Glue: Holding It Together for 200,000 Years

OK, so adhesives may not seem like the most sensational subject in the world (although it’s pretty exciting to us). But we invite you to stay glued to your seat for a few minutes for a trip across time and some things you probably didn’t know.

Let’s take a look at the history of one of the most fundamental and useful substances in the world.

Believe it or not, adhesives of one sort or another have been around for 200,000 years! They were used to make tools and weapons as well as preserving cultural heritage. Examples include:

  • Ceremonial and decorative items – 6,000 years ago
  • Axes and arrow tips – 5,200 years ago
  • Creation of papyrus – 3,500 years ago
  • Laminate woodwork – 2,500 years ago

As the Greek and Roman empires spread, glue became widespread across Europe. Its use then extended into large building construction with applications such as mosaic floors and tile walls.
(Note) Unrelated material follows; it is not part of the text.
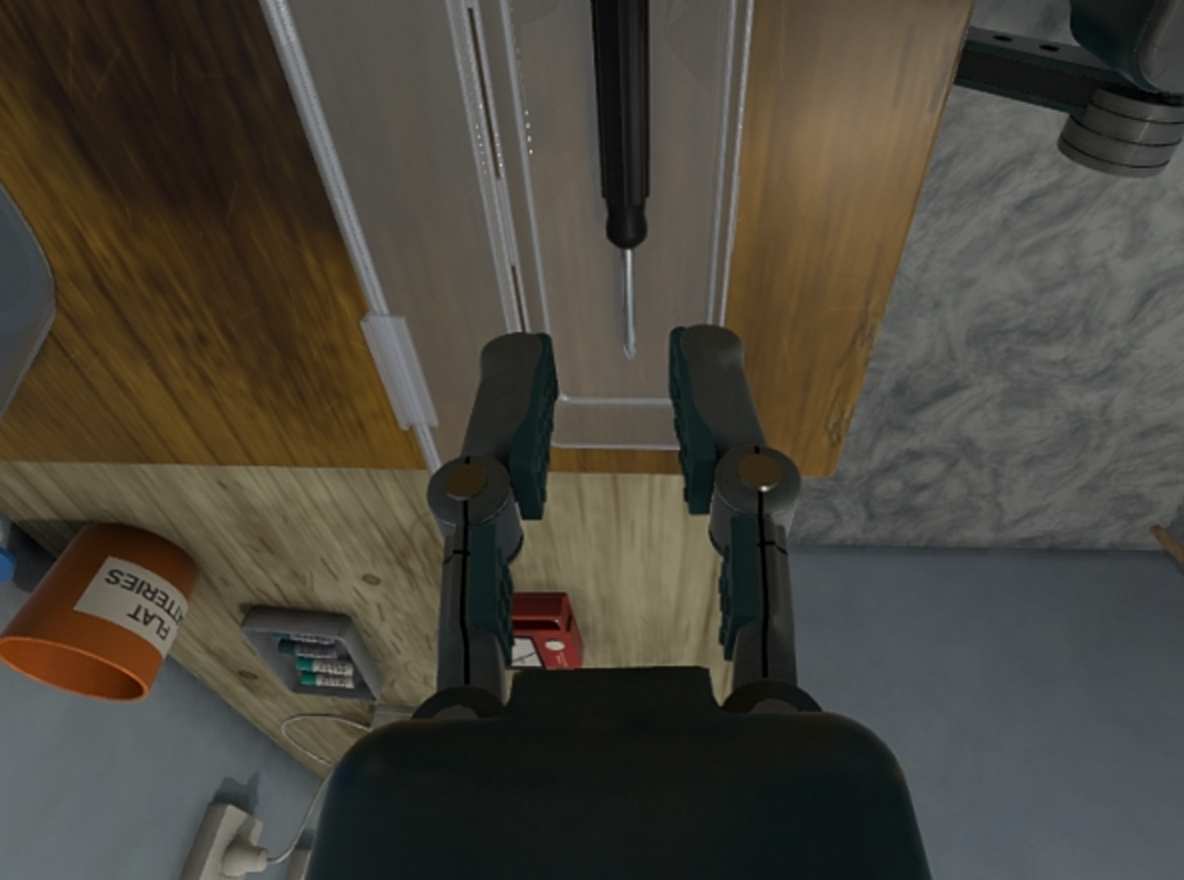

For a very long time, between the fall of the Roman Empire and the start of World War I, glue was produced from animal sources. It was used mainly by furniture makers and woodworkers. The war stimulated the development of glues based on other types of natural materials such as milk and nitrocellulose.

Major advances arrived in the 1930s with the advent of modern chemistry that led to discoveries involving plastics, rubber and synthetic resins. It was the beginning of modern industrial adhesives, which was given a major push during World War II. The next big innovation was the introduction of super glues in the late 1950s.

Today, glue is an essential element across almost any field, with worldwide consumption estimated to top $50 billion per year by 2020.

There are several kinds of industrial adhesives: resin, hot melt, contact spray, acrylic, anaerobic, conductive, epoxy and pressure.

In construction, adhesives bond an incredible array of materials and components throughout a project. These applications can include:

  • Carpet layment
  • Ceramic tile
  • Concrete
  • Countertop lamination
  • Flooring underlayment
  • Drywall lamination
  • Heating, ventilation, air conditioning
  • Joints
  • Manufactured housing
  • Pre-finished panels
  • Resilient flooring
  • Roofing
  • Tilt-up components
  • Wall covering

The key to successful use of adhesives is, of course, selecting the right option for the job at hand. That means making sure to account for factors such as required bond strength, environmental temperature and moisture, application preferences, clean-up considerations, etc.

What’s on the horizon for our centuries-old partner?

We know that glue is now commonly used for everything from airplane construction to cars and appliances. But what about skyscrapers?

Yes. It’s all due to innovations in non-metallic, high-strength composite materials like carbon fiber, fiberglass and other structural plastics. These materials can now be bonded together to create building components. This approach represents a potential revolution in construction.

A challenge at the moment in expanding this practice is overcoming a traditional preference for fasteners like nails and screws that can be clearly seen. Yet today’s architectural and construction adhesives are proven performers that can even surpass the strength of nails and screws. And adhesives have other significant advantages in applications such as tilt-up construction and below-grade structural protection.

Over the course of thousands of years, glue has been one of the most important ingredients in humankind’s advancements. And there’s always more to come!